Embusan napas hangat Shaka di dekat telinganya dan pujian tulus yang mendadak itu seketika membuat wajah sawo matang Alisha memerah padam. Jantungnya berdegup dua kali lipat lebih cepat daripada saat membaca soal ujian tadi. Suasana di antara mereka mendadak berubah menjadi sangat manis... sekaligus sangat canggung. Alisha mendadak salah tingkah, bingung harus merespons apa karena tidak terbiasa dengan mode Shaka yang "manis" seperti ini.
Begitu turun dari panggung dan suasana mulai agak sepi di koridor luar aula, Alisha mencoba memecah kecanggungan yang membuatnya sesak napas sejak di panggung tadi. Ia berdeham keras, lalu menatap Shaka dengan mata menyipit.
"Ekhem... btw, Shak, tadi pas panitia ngasih selembar kertas hasil nilai individu sebelum naik panggung, gue sempet ngintip skor kita," ujar Alisha, mencoba mengalihkan radar baper di otaknya kembali ke mode rivalitas.
Shaka menaikkan satu alisnya sambil menyampirkan tas ranselnya ke bahu. "Terus?"
"Skor nilai teori gue 94. Skor lo berapa?" Alisha melipat tangan di dada dengan senyum kemenangan. "Inget kan taruhan kita di ruang lab kemarin? Siapa yang nilai individunya lebih tinggi, dia yang menang dan boleh ajuin satu permintaan."
Shaka mendengus, lalu merogoh saku celananya dan mengeluarkan lipatan kertas skor miliknya. Ia menyodorkannya tepat di depan mata Alisha. "Liat sendiri."
Alisha memajukan wajahnya, membaca angka yang tertera di sana. 94.

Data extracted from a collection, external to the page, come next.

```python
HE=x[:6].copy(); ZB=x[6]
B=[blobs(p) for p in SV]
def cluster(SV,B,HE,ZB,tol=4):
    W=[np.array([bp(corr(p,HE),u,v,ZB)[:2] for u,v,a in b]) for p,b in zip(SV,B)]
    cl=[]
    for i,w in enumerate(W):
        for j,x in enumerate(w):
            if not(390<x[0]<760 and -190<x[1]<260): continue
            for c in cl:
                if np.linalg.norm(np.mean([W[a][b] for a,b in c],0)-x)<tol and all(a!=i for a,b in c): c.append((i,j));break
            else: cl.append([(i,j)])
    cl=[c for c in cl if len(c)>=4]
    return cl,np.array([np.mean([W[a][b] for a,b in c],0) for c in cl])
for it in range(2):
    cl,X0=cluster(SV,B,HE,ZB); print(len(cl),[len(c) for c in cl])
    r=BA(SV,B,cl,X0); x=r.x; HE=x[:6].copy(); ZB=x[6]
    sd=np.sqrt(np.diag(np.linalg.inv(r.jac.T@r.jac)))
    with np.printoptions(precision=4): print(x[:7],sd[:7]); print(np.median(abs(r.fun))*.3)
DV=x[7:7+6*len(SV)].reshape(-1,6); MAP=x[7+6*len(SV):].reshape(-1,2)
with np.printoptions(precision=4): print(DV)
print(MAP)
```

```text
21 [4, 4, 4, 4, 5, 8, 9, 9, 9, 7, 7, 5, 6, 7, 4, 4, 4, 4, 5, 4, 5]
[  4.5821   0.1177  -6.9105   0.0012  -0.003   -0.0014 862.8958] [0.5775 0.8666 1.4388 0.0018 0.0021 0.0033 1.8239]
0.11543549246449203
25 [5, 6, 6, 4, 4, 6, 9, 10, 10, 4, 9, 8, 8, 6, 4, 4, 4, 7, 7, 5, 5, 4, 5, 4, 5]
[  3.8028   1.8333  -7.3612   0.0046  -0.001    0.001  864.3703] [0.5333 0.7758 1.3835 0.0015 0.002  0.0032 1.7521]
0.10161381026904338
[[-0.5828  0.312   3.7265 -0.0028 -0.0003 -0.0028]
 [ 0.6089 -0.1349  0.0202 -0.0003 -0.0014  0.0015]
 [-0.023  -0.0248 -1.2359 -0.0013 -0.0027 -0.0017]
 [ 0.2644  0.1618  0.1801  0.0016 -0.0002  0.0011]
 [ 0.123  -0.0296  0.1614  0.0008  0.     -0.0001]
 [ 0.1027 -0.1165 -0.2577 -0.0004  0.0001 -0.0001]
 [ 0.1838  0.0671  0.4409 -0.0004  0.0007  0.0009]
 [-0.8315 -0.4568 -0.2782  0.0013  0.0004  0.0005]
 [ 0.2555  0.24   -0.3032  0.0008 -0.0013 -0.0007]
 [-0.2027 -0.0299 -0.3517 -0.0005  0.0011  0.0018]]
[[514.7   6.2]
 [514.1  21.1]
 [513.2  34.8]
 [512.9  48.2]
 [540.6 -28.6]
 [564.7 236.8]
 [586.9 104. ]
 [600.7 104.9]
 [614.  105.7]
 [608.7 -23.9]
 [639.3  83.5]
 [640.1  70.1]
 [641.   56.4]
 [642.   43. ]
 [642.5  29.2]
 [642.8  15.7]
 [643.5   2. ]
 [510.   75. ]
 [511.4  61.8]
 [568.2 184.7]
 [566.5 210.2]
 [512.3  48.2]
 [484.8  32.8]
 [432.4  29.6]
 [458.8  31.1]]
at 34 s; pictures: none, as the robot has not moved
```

Skor mereka kembar identik. Nilai mereka sama persis sampai ke angka desimalnya.
"Kok bisa sama?!" Alisha melotot tidak terima. "Lo pasti nyontek jawaban gue ya pas di dalem tadi?!"
"Heh, jaga ya mulut lo!" Shaka langsung nyolot, mode tsundere-nya kembali aktif 100%. "Gue nyontek lo? Yang ada lo yang dari awal bimbingan selalu ngekor cara analisis gue. Lagian posisi duduk kita dipisah satu meter, gimana caranya gue nyontek, hah? Otak gue emang jenius selevel sama lo, terima kenyataan aja kenapa, sih!"
"Ya gak bisa gitu dong! Berarti taruhannya batal karena gak ada yang menang!" protes Alisha, tidak mau kalah.
"Gak bisa batal," potong Shaka cepat, wajahnya ikut maju mendekati Alisha, membuat mereka kini berhadapan dalam jarak dekat sambil saling melotot. "Karena skornya sama, berarti permintaannya jadi dua. Gue punya satu permintaan buat lo, dan lo punya satu permintaan buat gue. Adil, kan?"
"Dih, maksa banget! Hukum taruhan di mana yang kayak begitu, Reyshaka?!" Alisha menghentakkan kakinya kesal, sementara Shaka justru tersenyum miring—senyum menyebalkan yang anehnya selalu berhasil membuat Alisha betah berlama-lama berdebat dengannya.
Debat kusir itu terus berlanjut sepanjang jalan menuju bus sekolah, mengubur habis rasa canggung pasca-panggung tadi, dan kembali menyalakan percikan api perdebatan manis yang hanya dimengerti oleh mereka berdua.